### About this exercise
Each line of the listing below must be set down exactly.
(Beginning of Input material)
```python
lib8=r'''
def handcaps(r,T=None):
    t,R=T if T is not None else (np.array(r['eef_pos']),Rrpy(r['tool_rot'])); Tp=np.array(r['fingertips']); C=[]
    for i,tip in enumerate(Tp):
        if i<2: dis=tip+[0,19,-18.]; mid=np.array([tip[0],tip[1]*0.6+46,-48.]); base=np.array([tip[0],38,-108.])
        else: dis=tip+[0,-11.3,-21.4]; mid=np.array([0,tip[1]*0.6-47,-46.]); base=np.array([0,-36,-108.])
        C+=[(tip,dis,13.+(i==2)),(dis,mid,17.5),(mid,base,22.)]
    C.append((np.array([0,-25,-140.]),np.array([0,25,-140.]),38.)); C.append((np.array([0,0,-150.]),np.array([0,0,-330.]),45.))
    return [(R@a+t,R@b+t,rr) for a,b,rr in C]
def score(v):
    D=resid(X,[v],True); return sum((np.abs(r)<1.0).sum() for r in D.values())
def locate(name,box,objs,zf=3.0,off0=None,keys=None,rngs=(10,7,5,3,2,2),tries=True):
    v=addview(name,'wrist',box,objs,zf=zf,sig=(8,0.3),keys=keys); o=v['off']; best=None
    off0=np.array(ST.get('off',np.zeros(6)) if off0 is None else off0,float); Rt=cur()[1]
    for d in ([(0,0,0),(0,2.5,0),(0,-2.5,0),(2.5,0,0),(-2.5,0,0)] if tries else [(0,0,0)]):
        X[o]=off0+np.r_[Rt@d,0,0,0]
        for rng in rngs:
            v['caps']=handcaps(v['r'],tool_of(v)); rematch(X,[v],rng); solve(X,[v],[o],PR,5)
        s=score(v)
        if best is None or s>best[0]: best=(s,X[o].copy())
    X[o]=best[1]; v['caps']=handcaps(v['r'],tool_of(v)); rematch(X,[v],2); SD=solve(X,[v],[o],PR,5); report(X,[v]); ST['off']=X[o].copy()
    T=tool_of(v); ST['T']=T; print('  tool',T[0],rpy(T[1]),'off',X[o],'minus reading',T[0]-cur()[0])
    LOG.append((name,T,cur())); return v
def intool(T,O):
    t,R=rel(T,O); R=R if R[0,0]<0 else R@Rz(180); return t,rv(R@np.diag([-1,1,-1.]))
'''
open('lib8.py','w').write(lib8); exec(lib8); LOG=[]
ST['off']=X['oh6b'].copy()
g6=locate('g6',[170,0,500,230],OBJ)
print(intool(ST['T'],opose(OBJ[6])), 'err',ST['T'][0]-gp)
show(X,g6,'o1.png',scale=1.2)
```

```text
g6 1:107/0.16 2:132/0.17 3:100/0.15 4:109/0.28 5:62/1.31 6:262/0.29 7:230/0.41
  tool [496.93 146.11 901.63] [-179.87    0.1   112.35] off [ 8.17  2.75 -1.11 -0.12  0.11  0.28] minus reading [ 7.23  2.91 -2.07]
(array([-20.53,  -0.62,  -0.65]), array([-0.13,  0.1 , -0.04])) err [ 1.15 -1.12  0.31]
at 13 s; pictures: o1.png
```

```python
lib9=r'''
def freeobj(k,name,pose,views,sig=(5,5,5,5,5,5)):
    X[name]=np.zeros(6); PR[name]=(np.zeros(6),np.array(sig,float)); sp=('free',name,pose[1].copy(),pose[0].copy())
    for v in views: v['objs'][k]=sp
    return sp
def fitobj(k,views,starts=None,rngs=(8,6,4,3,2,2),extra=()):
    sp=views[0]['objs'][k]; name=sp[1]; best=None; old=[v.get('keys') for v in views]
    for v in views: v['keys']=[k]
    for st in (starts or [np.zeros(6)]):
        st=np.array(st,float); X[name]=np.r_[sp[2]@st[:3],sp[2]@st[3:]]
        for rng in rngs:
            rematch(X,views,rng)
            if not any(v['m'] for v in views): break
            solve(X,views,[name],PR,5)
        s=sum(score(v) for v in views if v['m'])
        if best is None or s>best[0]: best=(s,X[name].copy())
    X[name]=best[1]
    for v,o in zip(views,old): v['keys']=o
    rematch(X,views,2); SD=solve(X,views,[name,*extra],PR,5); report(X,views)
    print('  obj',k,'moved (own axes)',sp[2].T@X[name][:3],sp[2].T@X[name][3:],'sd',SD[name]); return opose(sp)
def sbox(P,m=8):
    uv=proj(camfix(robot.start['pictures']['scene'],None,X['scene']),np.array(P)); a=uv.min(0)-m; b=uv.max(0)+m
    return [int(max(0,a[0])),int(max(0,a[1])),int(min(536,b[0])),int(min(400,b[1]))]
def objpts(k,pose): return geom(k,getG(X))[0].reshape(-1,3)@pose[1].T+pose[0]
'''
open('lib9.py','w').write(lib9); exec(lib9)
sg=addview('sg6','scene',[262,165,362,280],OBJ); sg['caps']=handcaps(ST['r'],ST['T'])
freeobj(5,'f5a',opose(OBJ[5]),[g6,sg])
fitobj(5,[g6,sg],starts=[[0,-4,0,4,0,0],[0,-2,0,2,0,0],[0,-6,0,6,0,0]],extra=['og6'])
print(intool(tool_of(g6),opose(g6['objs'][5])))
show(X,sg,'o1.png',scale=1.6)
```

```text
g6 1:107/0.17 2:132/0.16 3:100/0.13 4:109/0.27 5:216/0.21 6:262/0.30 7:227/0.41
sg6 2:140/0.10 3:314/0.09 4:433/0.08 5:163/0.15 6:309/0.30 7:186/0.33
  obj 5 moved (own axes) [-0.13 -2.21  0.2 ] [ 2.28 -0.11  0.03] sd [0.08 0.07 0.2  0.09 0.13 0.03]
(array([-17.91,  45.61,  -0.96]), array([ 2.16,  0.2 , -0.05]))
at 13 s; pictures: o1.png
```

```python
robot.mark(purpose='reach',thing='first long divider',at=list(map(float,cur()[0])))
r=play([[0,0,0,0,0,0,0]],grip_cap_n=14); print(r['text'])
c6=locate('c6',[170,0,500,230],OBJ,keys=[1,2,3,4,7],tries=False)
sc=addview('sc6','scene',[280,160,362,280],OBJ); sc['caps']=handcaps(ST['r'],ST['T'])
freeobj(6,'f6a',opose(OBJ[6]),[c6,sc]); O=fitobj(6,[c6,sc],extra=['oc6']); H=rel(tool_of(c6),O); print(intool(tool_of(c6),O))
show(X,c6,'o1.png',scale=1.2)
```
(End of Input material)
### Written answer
```python
lib8=r'''
def handcaps(r,T=None):
    t,R=T if T is not None else (np.array(r['eef_pos']),Rrpy(r['tool_rot'])); Tp=np.array(r['fingertips']); C=[]
    for i,tip in enumerate(Tp):
        if i<2: dis=tip+[0,19,-18.]; mid=np.array([tip[0],tip[1]*0.6+46,-48.]); base=np.array([tip[0],38,-108.])
        else: dis=tip+[0,-11.3,-21.4]; mid=np.array([0,tip[1]*0.6-47,-46.]); base=np.array([0,-36,-108.])
        C+=[(tip,dis,13.+(i==2)),(dis,mid,17.5),(mid,base,22.)]
    C.append((np.array([0,-25,-140.]),np.array([0,25,-140.]),38.)); C.append((np.array([0,0,-150.]),np.array([0,0,-330.]),45.))
    return [(R@a+t,R@b+t,rr) for a,b,rr in C]
def score(v):
    D=resid(X,[v],True); return sum((np.abs(r)<1.0).sum() for r in D.values())
def locate(name,box,objs,zf=3.0,off0=None,keys=None,rngs=(10,7,5,3,2,2),tries=True):
    v=addview(name,'wrist',box,objs,zf=zf,sig=(8,0.3),keys=keys); o=v['off']; best=None
    off0=np.array(ST.get('off',np.zeros(6)) if off0 is None else off0,float); Rt=cur()[1]
    for d in ([(0,0,0),(0,2.5,0),(0,-2.5,0),(2.5,0,0),(-2.5,0,0)] if tries else [(0,0,0)]):
        X[o]=off0+np.r_[Rt@d,0,0,0]
        for rng in rngs:
            v['caps']=handcaps(v['r'],tool_of(v)); rematch(X,[v],rng); solve(X,[v],[o],PR,5)
        s=score(v)
        if best is None or s>best[0]: best=(s,X[o].copy())
    X[o]=best[1]; v['caps']=handcaps(v['r'],tool_of(v)); rematch(X,[v],2); SD=solve(X,[v],[o],PR,5); report(X,[v]); ST['off']=X[o].copy()
    T=tool_of(v); ST['T']=T; print('  tool',T[0],rpy(T[1]),'off',X[o],'minus reading',T[0]-cur()[0])
    LOG.append((name,T,cur())); return v
def intool(T,O):
    t,R=rel(T,O); R=R if R[0,0]<0 else R@Rz(180); return t,rv(R@np.diag([-1,1,-1.]))
'''
open('lib8.py','w').write(lib8); exec(lib8); LOG=[]
ST['off']=X['oh6b'].copy()
g6=locate('g6',[170,0,500,230],OBJ)
print(intool(ST['T'],opose(OBJ[6])), 'err',ST['T'][0]-gp)
show(X,g6,'o1.png',scale=1.2)
```

```text
g6 1:107/0.16 2:132/0.17 3:100/0.15 4:109/0.28 5:62/1.31 6:262/0.29 7:230/0.41
  tool [496.93 146.11 901.63] [-179.87    0.1   112.35] off [ 8.17  2.75 -1.11 -0.12  0.11  0.28] minus reading [ 7.23  2.91 -2.07]
(array([-20.53,  -0.62,  -0.65]), array([-0.13,  0.1 , -0.04])) err [ 1.15 -1.12  0.31]
at 13 s; pictures: o1.png
```

```python
lib9=r'''
def freeobj(k,name,pose,views,sig=(5,5,5,5,5,5)):
    X[name]=np.zeros(6); PR[name]=(np.zeros(6),np.array(sig,float)); sp=('free',name,pose[1].copy(),pose[0].copy())
    for v in views: v['objs'][k]=sp
    return sp
def fitobj(k,views,starts=None,rngs=(8,6,4,3,2,2),extra=()):
    sp=views[0]['objs'][k]; name=sp[1]; best=None; old=[v.get('keys') for v in views]
    for v in views: v['keys']=[k]
    for st in (starts or [np.zeros(6)]):
        st=np.array(st,float); X[name]=np.r_[sp[2]@st[:3],sp[2]@st[3:]]
        for rng in rngs:
            rematch(X,views,rng)
            if not any(v['m'] for v in views): break
            solve(X,views,[name],PR,5)
        s=sum(score(v) for v in views if v['m'])
        if best is None or s>best[0]: best=(s,X[name].copy())
    X[name]=best[1]
    for v,o in zip(views,old): v['keys']=o
    rematch(X,views,2); SD=solve(X,views,[name,*extra],PR,5); report(X,views)
    print('  obj',k,'moved (own axes)',sp[2].T@X[name][:3],sp[2].T@X[name][3:],'sd',SD[name]); return opose(sp)
def sbox(P,m=8):
    uv=proj(camfix(robot.start['pictures']['scene'],None,X['scene']),np.array(P)); a=uv.min(0)-m; b=uv.max(0)+m
    return [int(max(0,a[0])),int(max(0,a[1])),int(min(536,b[0])),int(min(400,b[1]))]
def objpts(k,pose): return geom(k,getG(X))[0].reshape(-1,3)@pose[1].T+pose[0]
'''
open('lib9.py','w').write(lib9); exec(lib9)
sg=addview('sg6','scene',[262,165,362,280],OBJ); sg['caps']=handcaps(ST['r'],ST['T'])
freeobj(5,'f5a',opose(OBJ[5]),[g6,sg])
fitobj(5,[g6,sg],starts=[[0,-4,0,4,0,0],[0,-2,0,2,0,0],[0,-6,0,6,0,0]],extra=['og6'])
print(intool(tool_of(g6),opose(g6['objs'][5])))
show(X,sg,'o1.png',scale=1.6)
```

```text
g6 1:107/0.17 2:132/0.16 3:100/0.13 4:109/0.27 5:216/0.21 6:262/0.30 7:227/0.41
sg6 2:140/0.10 3:314/0.09 4:433/0.08 5:163/0.15 6:309/0.30 7:186/0.33
  obj 5 moved (own axes) [-0.13 -2.21  0.2 ] [ 2.28 -0.11  0.03] sd [0.08 0.07 0.2  0.09 0.13 0.03]
(array([-17.91,  45.61,  -0.96]), array([ 2.16,  0.2 , -0.05]))
at 13 s; pictures: o1.png
```

```python
robot.mark(purpose='reach',thing='first long divider',at=list(map(float,cur()[0])))
r=play([[0,0,0,0,0,0,0]],grip_cap_n=14); print(r['text'])
c6=locate('c6',[170,0,500,230],OBJ,keys=[1,2,3,4,7],tries=False)
sc=addview('sc6','scene',[280,160,362,280],OBJ); sc['caps']=handcaps(ST['r'],ST['T'])
freeobj(6,'f6a',opose(OBJ[6]),[c6,sc]); O=fitobj(6,[c6,sc],extra=['oc6']); H=rel(tool_of(c6),O); print(intool(tool_of(c6),O))
show(X,c6,'o1.png',scale=1.2)
```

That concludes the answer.